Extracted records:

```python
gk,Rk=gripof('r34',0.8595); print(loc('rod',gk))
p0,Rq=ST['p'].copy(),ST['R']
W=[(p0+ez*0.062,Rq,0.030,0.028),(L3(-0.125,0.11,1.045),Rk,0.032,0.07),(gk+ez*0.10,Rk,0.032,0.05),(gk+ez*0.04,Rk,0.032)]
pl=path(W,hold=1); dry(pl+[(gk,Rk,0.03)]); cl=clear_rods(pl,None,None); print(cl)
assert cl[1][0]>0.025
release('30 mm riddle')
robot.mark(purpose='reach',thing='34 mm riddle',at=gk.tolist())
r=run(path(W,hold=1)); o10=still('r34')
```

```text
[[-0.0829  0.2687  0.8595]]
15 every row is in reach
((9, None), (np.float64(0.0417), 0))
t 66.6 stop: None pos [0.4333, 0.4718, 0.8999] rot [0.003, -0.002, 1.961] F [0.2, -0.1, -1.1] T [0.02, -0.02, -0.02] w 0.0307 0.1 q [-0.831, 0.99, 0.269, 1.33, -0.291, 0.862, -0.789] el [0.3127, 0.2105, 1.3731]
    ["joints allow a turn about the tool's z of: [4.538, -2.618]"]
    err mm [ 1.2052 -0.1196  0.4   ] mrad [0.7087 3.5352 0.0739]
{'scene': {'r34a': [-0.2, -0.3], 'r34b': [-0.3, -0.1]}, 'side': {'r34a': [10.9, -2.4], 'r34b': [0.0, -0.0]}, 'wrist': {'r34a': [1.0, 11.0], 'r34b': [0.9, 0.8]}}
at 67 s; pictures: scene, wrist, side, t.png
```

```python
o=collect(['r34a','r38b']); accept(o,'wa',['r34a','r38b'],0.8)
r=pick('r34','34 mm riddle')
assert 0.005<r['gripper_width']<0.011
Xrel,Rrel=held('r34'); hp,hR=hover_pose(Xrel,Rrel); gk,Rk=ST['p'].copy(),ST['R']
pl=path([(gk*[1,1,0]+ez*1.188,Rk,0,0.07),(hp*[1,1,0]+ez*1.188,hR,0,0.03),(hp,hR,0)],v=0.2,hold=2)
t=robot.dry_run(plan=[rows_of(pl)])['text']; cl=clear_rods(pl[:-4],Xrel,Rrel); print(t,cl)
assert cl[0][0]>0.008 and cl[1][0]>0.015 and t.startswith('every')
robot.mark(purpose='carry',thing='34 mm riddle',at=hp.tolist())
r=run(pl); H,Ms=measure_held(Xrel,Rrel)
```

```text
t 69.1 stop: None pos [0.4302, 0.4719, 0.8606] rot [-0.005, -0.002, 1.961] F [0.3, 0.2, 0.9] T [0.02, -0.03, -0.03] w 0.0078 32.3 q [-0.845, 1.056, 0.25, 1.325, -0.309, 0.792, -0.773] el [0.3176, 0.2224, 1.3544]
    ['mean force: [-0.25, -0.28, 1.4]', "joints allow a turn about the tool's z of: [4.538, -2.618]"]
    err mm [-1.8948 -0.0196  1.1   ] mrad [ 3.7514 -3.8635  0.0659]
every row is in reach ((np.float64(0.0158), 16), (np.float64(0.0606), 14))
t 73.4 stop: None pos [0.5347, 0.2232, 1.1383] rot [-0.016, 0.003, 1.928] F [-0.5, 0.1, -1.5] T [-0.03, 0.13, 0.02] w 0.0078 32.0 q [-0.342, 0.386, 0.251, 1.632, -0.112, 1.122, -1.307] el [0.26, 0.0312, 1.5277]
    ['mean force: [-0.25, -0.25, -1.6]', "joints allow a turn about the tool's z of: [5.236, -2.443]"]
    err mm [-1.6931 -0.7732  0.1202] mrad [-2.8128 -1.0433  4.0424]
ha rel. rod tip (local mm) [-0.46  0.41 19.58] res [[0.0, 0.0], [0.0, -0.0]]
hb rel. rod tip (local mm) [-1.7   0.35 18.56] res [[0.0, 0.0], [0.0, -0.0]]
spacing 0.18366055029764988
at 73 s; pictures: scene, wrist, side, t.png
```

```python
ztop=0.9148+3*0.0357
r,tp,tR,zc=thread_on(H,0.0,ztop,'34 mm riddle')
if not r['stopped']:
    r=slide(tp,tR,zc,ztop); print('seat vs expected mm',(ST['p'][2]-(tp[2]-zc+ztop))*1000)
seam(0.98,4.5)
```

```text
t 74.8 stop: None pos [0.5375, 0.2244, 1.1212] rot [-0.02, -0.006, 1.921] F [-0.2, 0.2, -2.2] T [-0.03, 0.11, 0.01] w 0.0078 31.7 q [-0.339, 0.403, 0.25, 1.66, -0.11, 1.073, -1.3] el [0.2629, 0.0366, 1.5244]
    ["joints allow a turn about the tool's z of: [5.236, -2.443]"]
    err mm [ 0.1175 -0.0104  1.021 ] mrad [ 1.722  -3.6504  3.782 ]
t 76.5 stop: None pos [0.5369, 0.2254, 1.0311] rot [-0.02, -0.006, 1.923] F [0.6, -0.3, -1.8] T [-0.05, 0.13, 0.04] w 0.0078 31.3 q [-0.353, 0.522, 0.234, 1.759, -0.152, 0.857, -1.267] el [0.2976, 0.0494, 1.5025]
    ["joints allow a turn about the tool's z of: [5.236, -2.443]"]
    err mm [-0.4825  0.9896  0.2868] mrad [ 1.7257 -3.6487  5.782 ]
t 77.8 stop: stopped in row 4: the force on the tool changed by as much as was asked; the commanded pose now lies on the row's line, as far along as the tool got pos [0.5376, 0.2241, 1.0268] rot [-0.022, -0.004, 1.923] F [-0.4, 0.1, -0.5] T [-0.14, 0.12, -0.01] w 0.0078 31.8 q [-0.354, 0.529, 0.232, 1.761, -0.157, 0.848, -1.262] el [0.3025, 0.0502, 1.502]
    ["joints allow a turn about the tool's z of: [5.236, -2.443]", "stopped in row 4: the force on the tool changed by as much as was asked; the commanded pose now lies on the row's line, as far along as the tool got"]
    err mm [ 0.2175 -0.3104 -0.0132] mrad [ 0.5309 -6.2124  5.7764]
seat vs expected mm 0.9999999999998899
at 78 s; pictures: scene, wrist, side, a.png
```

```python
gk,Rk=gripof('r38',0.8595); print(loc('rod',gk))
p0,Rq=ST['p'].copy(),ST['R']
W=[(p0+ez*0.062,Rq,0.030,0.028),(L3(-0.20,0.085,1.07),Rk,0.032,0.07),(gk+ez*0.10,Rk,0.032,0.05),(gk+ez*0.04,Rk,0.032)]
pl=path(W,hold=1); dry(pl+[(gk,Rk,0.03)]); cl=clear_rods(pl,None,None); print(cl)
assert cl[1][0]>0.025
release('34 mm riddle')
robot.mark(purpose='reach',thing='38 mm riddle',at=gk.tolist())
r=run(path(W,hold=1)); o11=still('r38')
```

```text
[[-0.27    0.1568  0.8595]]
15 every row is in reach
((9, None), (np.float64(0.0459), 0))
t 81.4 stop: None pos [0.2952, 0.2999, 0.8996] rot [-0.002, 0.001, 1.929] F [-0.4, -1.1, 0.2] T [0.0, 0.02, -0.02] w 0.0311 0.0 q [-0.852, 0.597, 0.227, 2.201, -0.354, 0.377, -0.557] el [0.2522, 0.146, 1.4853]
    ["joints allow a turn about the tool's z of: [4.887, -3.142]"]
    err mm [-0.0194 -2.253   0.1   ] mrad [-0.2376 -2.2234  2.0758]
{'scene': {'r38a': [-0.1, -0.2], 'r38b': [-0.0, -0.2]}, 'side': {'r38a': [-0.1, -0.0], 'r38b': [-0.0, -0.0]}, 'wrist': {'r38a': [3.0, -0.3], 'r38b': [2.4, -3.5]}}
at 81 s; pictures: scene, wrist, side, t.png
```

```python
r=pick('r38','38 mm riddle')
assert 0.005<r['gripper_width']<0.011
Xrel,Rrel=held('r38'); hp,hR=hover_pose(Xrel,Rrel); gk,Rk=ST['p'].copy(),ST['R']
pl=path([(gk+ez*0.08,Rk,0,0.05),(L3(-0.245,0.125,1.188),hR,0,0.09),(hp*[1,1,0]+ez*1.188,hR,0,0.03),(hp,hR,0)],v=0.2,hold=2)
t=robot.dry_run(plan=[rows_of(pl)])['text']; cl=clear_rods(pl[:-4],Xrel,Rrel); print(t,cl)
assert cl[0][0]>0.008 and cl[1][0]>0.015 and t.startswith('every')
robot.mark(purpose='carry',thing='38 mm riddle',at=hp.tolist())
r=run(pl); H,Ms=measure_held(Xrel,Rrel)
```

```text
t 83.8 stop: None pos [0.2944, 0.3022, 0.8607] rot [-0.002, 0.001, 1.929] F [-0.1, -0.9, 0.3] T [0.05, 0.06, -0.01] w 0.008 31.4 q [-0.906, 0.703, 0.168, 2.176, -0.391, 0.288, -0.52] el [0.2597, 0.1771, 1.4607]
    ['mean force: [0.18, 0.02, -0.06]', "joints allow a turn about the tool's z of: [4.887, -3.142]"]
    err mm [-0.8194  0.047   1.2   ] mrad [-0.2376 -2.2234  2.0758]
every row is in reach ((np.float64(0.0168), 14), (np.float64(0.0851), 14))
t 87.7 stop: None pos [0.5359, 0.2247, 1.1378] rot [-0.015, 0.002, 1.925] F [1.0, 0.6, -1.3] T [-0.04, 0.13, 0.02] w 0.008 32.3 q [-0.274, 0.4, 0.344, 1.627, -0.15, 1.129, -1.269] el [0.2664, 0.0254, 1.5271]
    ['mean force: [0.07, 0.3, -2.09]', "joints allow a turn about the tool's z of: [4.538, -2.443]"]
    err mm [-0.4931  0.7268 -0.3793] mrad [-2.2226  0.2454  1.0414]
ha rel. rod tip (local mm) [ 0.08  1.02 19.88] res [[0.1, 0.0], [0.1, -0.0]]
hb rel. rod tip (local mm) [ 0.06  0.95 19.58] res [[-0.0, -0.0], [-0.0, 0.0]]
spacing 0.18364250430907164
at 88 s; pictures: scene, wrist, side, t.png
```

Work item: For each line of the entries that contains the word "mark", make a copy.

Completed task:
robot.mark(purpose='reach',thing='34 mm riddle',at=gk.tolist())
robot.mark(purpose='carry',thing='34 mm riddle',at=hp.tolist())
robot.mark(purpose='reach',thing='38 mm riddle',at=gk.tolist())
robot.mark(purpose='carry',thing='38 mm riddle',at=hp.tolist())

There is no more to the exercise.